Agents on FHIR



Agents on FHIR — July 9, 2026
Arjun Sanyal
Principal Antidote Solutions
Nikolai Ryzhikov
CTO at Health Samurai
Gino Canessa
Principal Software Engineer at Microsoft
Olim Saidov
Full Stack Engineer Health Samurai
Jul 9, 2026
Topics discussed:
- Sam walked a fictional 76-year-old with a hip fracture, diabetes and obesity from hospital into home care. Agents matched her against the FHIR server, pulled her existing conditions and vitals through tools, filled out an admission profile conversationally, then handed it to a care plan writer that consults specialist expert agents — diabetes, obesity, home care, and notably not hypertension, because she doesn't have it. The output is a FHIR CarePlan, with each activity also rendered as a BPMN diagram and deployed to an automation engine that then drives the nurse's home visit deterministically. The reason for the diagrams is a hypothesis worth testing: a clinician can spot and correct a problem in a picture faster than in a block of prose describing what the system will do.
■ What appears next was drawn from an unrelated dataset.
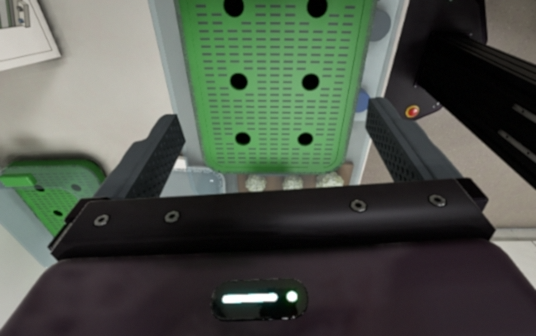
Asked to raise a CGM alert threshold to above 200 for more than two hours, the system re-consulted the other experts for cross-dependencies before changing anything; and an AI watching the home visit later noticed a high blood pressure reading and proposed adding daily BP monitoring as a suggestion rather than an edit — it doesn't move the plan out from under anyone.
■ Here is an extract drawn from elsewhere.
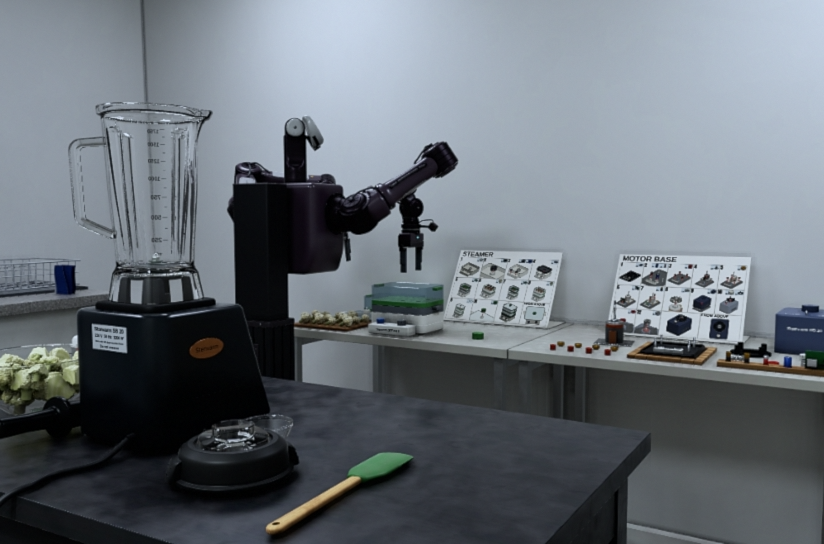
- Sam's follow-up question was the honest one: those expert agents were prompts he hand-wrote, and he isn't a clinician. So can they be generated from clinical practice guidelines instead? The workflow extracts the decisions from a guideline as DMN — a reviewable decision table any rules engine can execute — and builds a care plan writer per guideline that calls those decisions over MCP. The hypertension guideline wants more than two qualifying readings before treatment; given a note with a single 140/90, the agent correctly recommended obtaining out-of-office measurements rather than starting treatment. Provenance resources mark what was AI-asserted and link each activity back to its source guideline.
- Malte Sussdorff raised the objection the demo invites: agents visibly making clinical suggestions and writing a plan that a doctor merely reviews looks a lot like a clinical decision support system, which drags you into medical device registration. Sam agreed it's fair and argued the mitigation is to push as much as possible into deterministic DMN and BPMN, shrinking the part where a non-deterministic model is making a judgement — and to pick use cases like discharge planning or home care admission, where no diagnostic decision is being made at all. Malte described the line his own team draws: an LLM can show a doctor possible diagnoses, but nothing reaches the FHIR store until the doctor reads it, decides, and re-enters it — the doctor has to be the decision-maker of record, not a rubber stamp.
- Sam's broader claim: using AI to generate more narrative is missing the point — you're adding another document for another AI to summarise later, when the value is in actionable output like BPMN processes and structured FHIR. He'd also like FHIR to represent things like a differential diagnosis, since a note exists partly to capture the doctor's thinking, and a model can only capture what it thinks that thinking was. Giulia Baldini pushed back from the European side: clinicians still need narrative — the discharge letter has to look a certain way — and the people she's worked with won't adopt this quickly, so something is needed in the middle. Sam agreed on the timeline while wanting to skip the narrative layer wherever possible.
- Olim demoed Atomic Workspace, where the analysis layer is a directed acyclic graph of SQL on FHIR view definitions — flatten patient properties in one view, drill further in the next — plus a FHIR-to-OMOP translation underneath. Asked to compare diabetic and hypertensive patients, the agent went to the OHDSI phenotype library, imported two cohort definitions, converted them from CIRCE into SQL and charted the result in Vega-Lite; cohorts are stored with provenance tags and their original representation so you can see where each came from and rebuild it, and the agent gets tools to look up standard vocabulary codes rather than hallucinate them. Nikolai noted the FHIR-to-OMOP translation is open source under the SQL on FHIR subgroup and passes the published golden tests. Why bother with OMOP at all: as Arjun put it, it's the dominant standard in clinical research — 20-plus years, tens of thousands of papers, diagnoses in SNOMED and medications in RxNorm — so a cohort definition from any paper runs against any OMOP dataset, and SQL on FHIR defining those views brings that whole ecosystem within reach of agentic tools.